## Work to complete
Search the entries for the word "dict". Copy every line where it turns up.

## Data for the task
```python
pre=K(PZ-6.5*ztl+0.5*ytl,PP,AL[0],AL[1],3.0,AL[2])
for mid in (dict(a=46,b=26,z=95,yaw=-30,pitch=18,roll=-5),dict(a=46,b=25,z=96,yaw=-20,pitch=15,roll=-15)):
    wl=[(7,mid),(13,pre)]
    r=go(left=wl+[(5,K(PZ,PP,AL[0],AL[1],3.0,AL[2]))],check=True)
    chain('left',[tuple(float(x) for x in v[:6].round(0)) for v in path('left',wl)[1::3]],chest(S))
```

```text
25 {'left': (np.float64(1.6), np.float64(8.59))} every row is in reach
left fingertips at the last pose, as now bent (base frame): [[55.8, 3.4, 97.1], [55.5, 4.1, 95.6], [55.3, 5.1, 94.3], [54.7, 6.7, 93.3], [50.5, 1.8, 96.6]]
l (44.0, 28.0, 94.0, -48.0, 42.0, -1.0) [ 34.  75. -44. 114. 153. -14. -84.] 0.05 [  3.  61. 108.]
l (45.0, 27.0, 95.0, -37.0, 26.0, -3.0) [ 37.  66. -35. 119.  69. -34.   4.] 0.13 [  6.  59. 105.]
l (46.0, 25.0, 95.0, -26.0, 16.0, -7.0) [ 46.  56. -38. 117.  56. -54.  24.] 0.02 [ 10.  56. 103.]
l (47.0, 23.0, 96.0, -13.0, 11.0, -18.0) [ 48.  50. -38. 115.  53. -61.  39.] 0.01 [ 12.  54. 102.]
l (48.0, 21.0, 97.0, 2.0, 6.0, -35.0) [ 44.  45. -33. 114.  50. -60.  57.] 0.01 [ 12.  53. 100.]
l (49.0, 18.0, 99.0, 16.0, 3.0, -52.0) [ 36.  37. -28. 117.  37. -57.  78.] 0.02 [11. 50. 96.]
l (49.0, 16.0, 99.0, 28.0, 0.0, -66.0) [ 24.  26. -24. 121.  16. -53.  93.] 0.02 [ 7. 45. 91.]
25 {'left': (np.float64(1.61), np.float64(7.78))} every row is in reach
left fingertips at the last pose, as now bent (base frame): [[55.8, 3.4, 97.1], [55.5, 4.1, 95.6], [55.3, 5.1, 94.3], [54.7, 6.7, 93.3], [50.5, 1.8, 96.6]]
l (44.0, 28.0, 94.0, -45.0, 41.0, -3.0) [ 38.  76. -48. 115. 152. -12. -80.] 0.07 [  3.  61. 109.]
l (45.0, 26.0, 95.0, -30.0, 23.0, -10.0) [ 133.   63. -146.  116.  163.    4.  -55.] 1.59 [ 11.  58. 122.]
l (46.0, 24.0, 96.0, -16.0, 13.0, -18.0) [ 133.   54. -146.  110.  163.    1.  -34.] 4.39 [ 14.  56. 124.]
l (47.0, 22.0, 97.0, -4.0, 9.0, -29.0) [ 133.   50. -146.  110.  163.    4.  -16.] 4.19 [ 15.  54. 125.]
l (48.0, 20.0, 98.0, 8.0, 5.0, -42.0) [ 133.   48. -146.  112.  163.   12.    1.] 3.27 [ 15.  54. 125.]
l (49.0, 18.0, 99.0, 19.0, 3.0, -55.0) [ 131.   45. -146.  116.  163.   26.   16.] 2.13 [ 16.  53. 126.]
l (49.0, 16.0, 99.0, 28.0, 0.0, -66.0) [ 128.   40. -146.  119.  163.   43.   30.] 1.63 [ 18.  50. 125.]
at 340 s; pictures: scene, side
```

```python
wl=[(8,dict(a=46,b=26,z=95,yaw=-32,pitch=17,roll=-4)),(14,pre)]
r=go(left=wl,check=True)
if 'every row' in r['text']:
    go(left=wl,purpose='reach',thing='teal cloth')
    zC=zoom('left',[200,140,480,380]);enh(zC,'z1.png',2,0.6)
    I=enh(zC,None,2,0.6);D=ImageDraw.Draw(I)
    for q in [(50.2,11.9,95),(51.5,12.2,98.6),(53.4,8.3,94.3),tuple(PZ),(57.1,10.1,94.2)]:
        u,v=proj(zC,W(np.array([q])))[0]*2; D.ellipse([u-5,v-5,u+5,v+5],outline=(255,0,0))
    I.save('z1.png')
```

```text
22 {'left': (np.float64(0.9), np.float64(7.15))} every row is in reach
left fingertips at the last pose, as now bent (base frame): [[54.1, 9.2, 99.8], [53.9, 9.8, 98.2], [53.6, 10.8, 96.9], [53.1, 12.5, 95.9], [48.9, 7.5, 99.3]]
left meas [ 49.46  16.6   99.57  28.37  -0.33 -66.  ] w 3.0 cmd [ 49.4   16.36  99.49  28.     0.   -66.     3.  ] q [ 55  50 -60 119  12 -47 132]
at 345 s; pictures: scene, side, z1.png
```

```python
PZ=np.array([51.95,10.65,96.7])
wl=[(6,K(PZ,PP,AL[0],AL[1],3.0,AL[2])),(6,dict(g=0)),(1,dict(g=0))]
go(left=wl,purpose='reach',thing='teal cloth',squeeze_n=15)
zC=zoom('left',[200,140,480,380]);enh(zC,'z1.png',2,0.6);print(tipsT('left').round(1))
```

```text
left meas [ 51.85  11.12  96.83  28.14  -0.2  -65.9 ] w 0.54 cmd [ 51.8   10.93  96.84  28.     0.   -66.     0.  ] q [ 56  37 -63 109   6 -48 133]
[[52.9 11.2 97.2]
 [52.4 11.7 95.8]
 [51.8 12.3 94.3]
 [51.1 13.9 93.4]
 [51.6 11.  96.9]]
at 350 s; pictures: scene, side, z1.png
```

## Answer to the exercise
for mid in (dict(a=46,b=26,z=95,yaw=-30,pitch=18,roll=-5),dict(a=46,b=25,z=96,yaw=-20,pitch=15,roll=-15)):
wl=[(8,dict(a=46,b=26,z=95,yaw=-32,pitch=17,roll=-4)),(14,pre)]
wl=[(6,K(PZ,PP,AL[0],AL[1],3.0,AL[2])),(6,dict(g=0)),(1,dict(g=0))]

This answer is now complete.